Meyer zieht Köhler-Parallele
Bis zu diesem Punkt geht Meyer klar mit dem neuen HFC-Trainer mit. In Sachen Kontinuität sieht Meyer sogar Parallelen zu einer HFC-Legende: "Ich habe in meiner Zeit in Halle Sven Köhler erlebt. Ich glaube, wir könnten mit Mark Zimmermann in eine ähnliche Richtung gehen."
"Hardrock im Stadion"
An einem Punkt liegen der Sportchef und sein Coach aber offensichtlich quer. Zimmermann ist bekennender Heavy-Metal-Fan, ist schon mal mit einem "AC/DC"-T-Shirt zu sehen oder war Werbefigur der "Wacken Foundation", die 2017 als Brustsponsor den FC Carl Zeiss Jena unterstütze. "Da müssen wir uns noch einmal abstimmen", erklärt Meyer diplomatisch. Statt Heavy Metal in der Kabine wünscht sich Meyer "Hardrock im Stadion. Er war früher Stürmer. Und da können wir gern unter Heavy Metal das gegnerische Tor belaufen."

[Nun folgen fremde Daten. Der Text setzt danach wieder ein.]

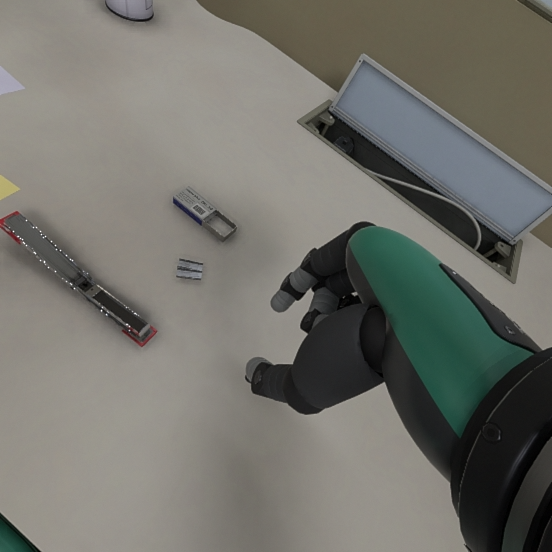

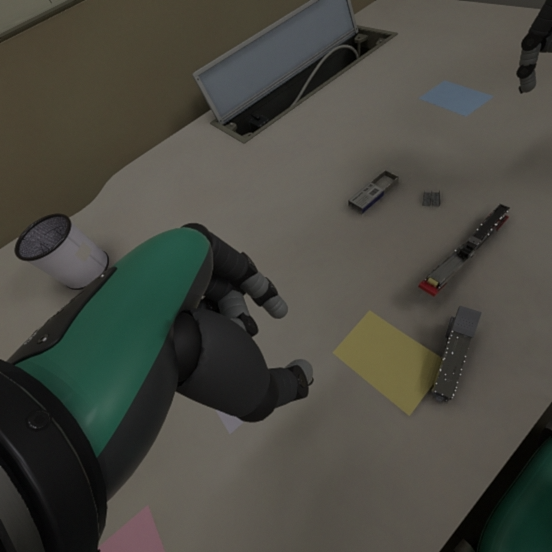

Zimmermann: Schlechte Erfahrung als Kabinen-DJ
Musik-Entwarnung gab es auch schon für die Spieler. Zimmermann fühlt sich nicht berufen, mit seinen harten Klängen auch als Kabinen-DJ aufzutreten. "Mit der heutigen Generation und ihrem Geschmack dürfte das schwer werden. In Jena habe ich das mal machen dürfen. Das ging in die Hose. Das reicht mir."
Zimmermann sucht festen Wohnsitz
Außerdem dürfte für den einstigen Spieler von Jena, Unterhaching, Aachen, des FC Sachsen Leipzig und den Stuttgarter Kickers die unstete Zeit im Wohnmobil bald vorbei sein. "Ich bin ein Typ geworden, der irgendwann nicht mehr ins Hotel wollte, ich wollte kein Pauschaltourist mehr sein", sagt der gebürtige Thüringer. Jetzt wolle er aber in Halle heimisch werden: "Ich wäre froh, wenn ich bald in Halle einen festen Wohnsitz haben würde."